Principle:Google deepmind Dm control Multi Agent Episode Loop
| Metadata | |
|---|---|
| Knowledge Sources | dm_control |
| Domains | Multi-Agent Reinforcement Learning, Environment Interfaces |
| Last Updated | 2026-02-15 00:00 GMT |
Overview
The multi-agent episode loop is the principle of extending a standard single-agent environment step cycle to accept a list of per-player actions and return a list of per-player observations and rewards, all driven by a single shared physics simulation.
Description
Standard reinforcement learning environments follow the dm_env.Environment interface with scalar actions and observations. In a multi-agent setting, this interface must be generalised:
- Joint action input -- The
stepmethod receives a list of action arrays, one per agent. Each action is applied to its corresponding walker before the physics simulation advances. - Per-agent observations -- After the physics step, the environment produces a list of observation dictionaries, one per agent. Each dictionary contains that agent's egocentric view of the world.
- Per-agent rewards -- The task's
get_rewardmethod returns a list of scalar rewards, one per agent, allowing different agents to receive different signals (e.g. +1 for the scoring team, -1 for the other). - Shared simulation -- All agents exist in the same MuJoCo physics world.

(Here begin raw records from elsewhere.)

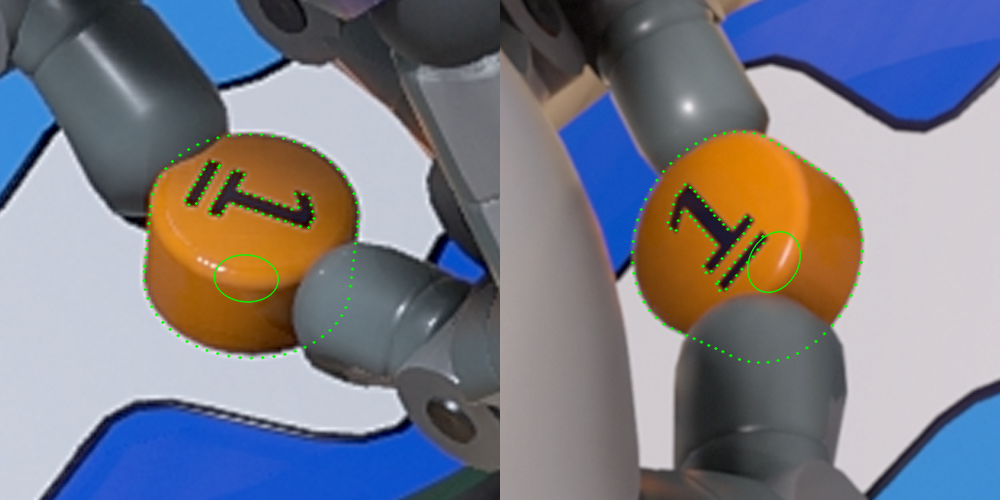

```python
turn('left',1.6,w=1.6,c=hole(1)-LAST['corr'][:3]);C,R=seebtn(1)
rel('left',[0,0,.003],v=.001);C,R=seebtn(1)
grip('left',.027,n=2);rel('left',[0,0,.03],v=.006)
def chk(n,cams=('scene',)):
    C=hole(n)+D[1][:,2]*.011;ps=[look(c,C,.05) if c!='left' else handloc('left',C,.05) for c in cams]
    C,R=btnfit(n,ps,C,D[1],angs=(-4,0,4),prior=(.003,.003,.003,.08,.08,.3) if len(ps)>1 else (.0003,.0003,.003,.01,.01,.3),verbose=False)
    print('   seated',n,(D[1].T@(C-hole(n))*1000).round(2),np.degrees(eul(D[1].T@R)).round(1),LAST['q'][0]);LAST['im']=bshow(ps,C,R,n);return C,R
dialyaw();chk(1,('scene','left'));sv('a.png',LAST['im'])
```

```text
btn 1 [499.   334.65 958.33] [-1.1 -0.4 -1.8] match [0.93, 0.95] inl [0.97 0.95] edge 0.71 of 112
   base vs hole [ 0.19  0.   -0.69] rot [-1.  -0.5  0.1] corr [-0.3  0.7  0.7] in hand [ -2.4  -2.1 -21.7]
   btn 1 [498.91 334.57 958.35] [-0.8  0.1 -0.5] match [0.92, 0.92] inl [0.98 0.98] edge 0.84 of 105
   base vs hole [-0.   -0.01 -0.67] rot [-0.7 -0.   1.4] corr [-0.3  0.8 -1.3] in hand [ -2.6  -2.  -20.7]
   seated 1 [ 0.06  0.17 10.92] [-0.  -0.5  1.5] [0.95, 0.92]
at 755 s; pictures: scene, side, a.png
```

A single call to
physics.step()advances all bodies simultaneously, ensuring physical consistency. - Hook-based lifecycle -- The environment orchestrates a sequence of hooks (
initialize_episode_mjcf,after_compile,initialize_episode,before_step,before_substep,after_substep,after_step) that allow the task and all entities to inject logic at each phase of the simulation loop.
The environment also handles MJCF recompilation between episodes, observation buffering, physics error recovery, and time-limit enforcement.
Usage
The multi-agent episode loop is the central abstraction used whenever:
- Training multi-agent policies with a shared physics simulation.
- Running evaluation rollouts with fixed or learned policies.
- Collecting trajectory data for offline RL or imitation learning.
Theoretical Basis
The multi-agent step can be expressed as:
function step(actions: list[array]):
for player_i, action_i in zip(players, actions):
player_i.walker.apply_action(physics, action_i)
for sub in 1..n_sub_steps:
physics.step() # advance shared MuJoCo simulation
observations = [observe(player_i) for player_i in players]
rewards = task.get_reward(physics) # list of per-player scalars
discount = task.get_discount(physics)
terminated = task.should_terminate_episode(physics) or (time >= limit)
if terminated:
return TimeStep(LAST, rewards, discount, observations)
else:
return TimeStep(MID, rewards, discount, observations)
The environment maintains the dm_env.TimeStep protocol with StepType values FIRST, MID, and LAST. The FIRST timestep is produced by reset() and contains reward=None and discount=None.
The physics-to-control timestep ratio is configurable. By default, the physics timestep is 0.005s and the control timestep is 0.025s, yielding 5 sub-steps per control step.